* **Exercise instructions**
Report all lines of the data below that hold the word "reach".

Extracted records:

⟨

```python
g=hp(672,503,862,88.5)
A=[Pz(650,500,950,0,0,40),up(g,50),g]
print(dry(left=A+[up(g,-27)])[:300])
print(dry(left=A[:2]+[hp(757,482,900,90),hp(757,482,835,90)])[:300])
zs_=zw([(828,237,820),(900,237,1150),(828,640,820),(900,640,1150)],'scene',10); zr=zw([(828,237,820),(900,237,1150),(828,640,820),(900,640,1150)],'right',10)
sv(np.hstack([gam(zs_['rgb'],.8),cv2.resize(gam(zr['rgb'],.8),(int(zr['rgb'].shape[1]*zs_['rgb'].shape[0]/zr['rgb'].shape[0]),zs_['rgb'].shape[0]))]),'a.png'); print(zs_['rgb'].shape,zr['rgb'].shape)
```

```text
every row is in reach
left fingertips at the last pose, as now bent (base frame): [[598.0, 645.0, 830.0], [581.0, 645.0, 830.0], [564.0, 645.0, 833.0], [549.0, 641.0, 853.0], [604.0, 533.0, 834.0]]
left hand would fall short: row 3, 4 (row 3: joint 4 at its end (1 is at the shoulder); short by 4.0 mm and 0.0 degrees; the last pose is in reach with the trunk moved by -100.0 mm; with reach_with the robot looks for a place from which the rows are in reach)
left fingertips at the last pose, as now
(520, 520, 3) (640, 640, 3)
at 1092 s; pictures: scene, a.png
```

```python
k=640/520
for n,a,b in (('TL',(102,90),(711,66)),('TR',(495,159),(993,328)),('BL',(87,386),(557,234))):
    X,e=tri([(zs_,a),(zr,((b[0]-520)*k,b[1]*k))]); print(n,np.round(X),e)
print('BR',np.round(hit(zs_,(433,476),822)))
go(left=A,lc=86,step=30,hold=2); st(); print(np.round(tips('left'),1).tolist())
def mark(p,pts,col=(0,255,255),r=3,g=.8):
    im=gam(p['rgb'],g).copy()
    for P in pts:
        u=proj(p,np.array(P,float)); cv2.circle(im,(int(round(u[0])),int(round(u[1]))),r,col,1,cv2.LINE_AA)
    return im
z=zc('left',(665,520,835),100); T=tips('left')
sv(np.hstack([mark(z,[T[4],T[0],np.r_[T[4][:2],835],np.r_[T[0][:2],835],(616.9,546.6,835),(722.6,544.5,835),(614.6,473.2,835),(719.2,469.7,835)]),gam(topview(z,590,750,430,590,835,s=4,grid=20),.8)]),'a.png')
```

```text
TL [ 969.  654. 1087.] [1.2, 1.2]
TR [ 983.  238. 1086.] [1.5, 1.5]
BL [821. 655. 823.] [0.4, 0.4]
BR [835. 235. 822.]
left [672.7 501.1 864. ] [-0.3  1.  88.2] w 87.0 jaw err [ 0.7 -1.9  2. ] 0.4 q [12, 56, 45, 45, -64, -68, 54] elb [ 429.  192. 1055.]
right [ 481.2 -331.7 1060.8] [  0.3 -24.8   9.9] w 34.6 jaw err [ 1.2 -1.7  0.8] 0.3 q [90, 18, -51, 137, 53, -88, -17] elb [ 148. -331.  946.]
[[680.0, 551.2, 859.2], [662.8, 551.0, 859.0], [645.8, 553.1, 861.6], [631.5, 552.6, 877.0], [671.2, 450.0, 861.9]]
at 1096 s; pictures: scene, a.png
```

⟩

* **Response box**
every row is in reach
left hand would fall short: row 3, 4 (row 3: joint 4 at its end (1 is at the shoulder); short by 4.0 mm and 0.0 degrees; the last pose is in reach with the trunk moved by -100.0 mm; with reach_with the robot looks for a place from which the rows are in reach)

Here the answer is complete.